Herausforderung: Giftmorde nachweisen
Gifte sind aus mehreren Gründen ein besonders tückisches Mordmittel: Zum einen bemerken Opfer die Tat meist nicht. Zum anderen sind Giftmorde nicht immer ersichtlich und nachweisbar. Zum Beispiel, wenn die Opfer in niedrigen Dosen und über einen längeren Zeitraum vergiftet wurden. So gibt es Fälle, in denen die Opfer unter zahlreichen Krankheitssymptomen litten, eine Vergiftung aber erst sehr spät diagnostiziert wurde.
"Bei ärztlichen Untersuchungen wird eigentlich nie auf Gifte geprüft. Da geht man nicht von aus. Das ist immer der letzte Grund für eine Erkrankung", sagt der Toxikologe und Rechtsmediziner Thomas Daldrup, der lange an der Universität Düsseldorf gelehrt hat. "Eine hochgiftige Substanz zeichnet sich dadurch aus, dass sie in sehr, sehr geringer Menge wirksam ist." Es könne zudem passieren, dass Symptome zeitverzögert auftreten. Dann sei es laut Daldrup fast unmöglich, eine Substanz nachzuweisen. Deshalb geht er von einer hohen Dunkelziffer aus. Auch andere Experten teilen seine Einschätzung.
Gibt es wirklich mehr Giftmörderinnen?
Giftmorde werden häufiger von Frauen als von Männern verübt, heißt es immer wieder.
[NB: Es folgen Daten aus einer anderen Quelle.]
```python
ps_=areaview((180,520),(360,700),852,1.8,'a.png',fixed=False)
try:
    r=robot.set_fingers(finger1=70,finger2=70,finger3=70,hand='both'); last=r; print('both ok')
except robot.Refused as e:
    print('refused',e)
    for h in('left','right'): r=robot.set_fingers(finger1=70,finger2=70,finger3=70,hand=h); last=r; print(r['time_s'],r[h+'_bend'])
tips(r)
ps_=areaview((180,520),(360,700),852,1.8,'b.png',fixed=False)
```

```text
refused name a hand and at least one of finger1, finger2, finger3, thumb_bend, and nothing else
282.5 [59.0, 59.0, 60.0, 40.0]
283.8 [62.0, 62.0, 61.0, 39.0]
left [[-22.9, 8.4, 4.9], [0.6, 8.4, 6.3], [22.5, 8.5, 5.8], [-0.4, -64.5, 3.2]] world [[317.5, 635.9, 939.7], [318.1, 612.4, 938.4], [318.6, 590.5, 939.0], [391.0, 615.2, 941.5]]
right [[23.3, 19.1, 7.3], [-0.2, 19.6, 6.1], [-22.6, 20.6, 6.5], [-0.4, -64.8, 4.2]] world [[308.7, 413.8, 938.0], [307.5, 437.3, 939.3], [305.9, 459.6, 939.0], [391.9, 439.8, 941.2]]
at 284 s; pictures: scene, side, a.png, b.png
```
Aber stimmt das? Auch dazu gibt es keine Zahlen aus der Kriminalstatistik. Mit Blick auf bekannte Giftmordfälle fällt aber tatsächlich auf, dass es sich gerade in der Vergangenheit auffällig oft um weibliche Täterinnen handelte. In den USA gibt es im Gegensatz zu Deutschland eine Statistik, die zwischen Tötungsmethoden differenziert. Dort zeigt sich ebenfalls, dass Frauen häufiger zum Gift greifen als männliche Täter.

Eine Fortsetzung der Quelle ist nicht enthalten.